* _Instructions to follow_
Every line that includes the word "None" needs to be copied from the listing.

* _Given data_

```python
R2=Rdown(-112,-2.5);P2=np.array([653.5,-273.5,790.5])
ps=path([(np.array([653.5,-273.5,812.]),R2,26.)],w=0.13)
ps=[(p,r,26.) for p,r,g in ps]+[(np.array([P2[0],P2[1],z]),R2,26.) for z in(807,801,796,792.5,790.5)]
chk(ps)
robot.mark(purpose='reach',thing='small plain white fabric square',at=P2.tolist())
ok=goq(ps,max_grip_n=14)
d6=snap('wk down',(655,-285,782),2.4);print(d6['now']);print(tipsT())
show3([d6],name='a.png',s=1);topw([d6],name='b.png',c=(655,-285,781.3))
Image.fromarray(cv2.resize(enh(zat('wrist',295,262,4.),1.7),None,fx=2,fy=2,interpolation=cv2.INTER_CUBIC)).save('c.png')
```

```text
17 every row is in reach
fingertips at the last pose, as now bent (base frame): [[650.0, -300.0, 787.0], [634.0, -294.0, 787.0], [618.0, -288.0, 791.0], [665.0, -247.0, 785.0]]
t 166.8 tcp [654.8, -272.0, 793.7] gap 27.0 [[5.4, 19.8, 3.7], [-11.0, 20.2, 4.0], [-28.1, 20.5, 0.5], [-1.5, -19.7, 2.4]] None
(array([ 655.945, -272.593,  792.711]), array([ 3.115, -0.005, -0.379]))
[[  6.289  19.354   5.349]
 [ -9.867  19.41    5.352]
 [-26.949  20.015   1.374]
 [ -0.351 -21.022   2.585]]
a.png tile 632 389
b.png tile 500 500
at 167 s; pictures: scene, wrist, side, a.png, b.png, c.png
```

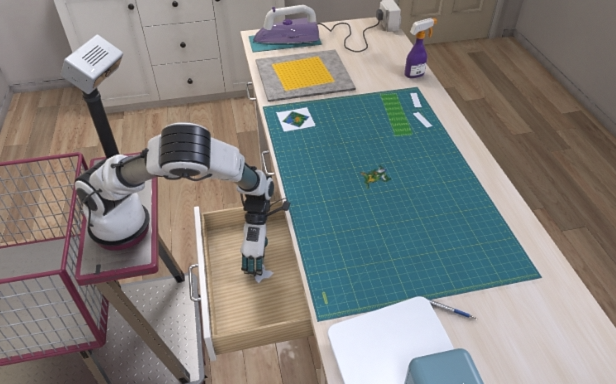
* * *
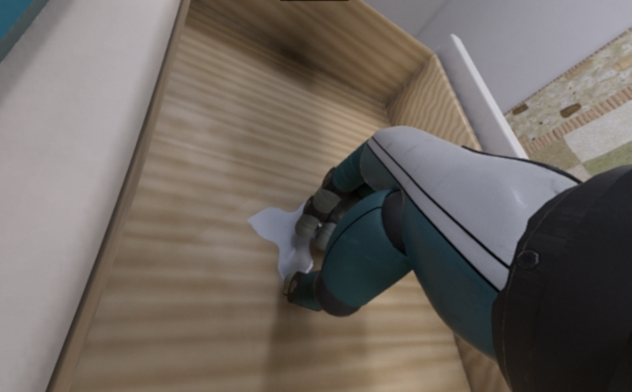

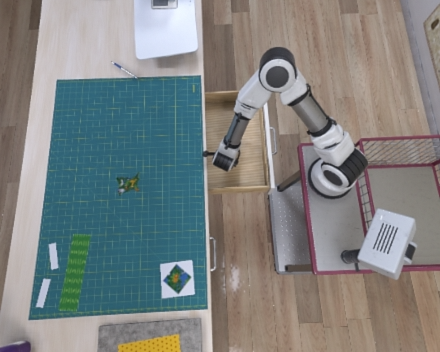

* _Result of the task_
Image.fromarray(cv2.resize(enh(zat('wrist',295,262,4.),1.7),None,fx=2,fy=2,interpolation=cv2.INTER_CUBIC)).save('c.png')
t 166.8 tcp [654.8, -272.0, 793.7] gap 27.0 [[5.4, 19.8, 3.7], [-11.0, 20.2, 4.0], [-28.1, 20.5, 0.5], [-1.5, -19.7, 2.4]] None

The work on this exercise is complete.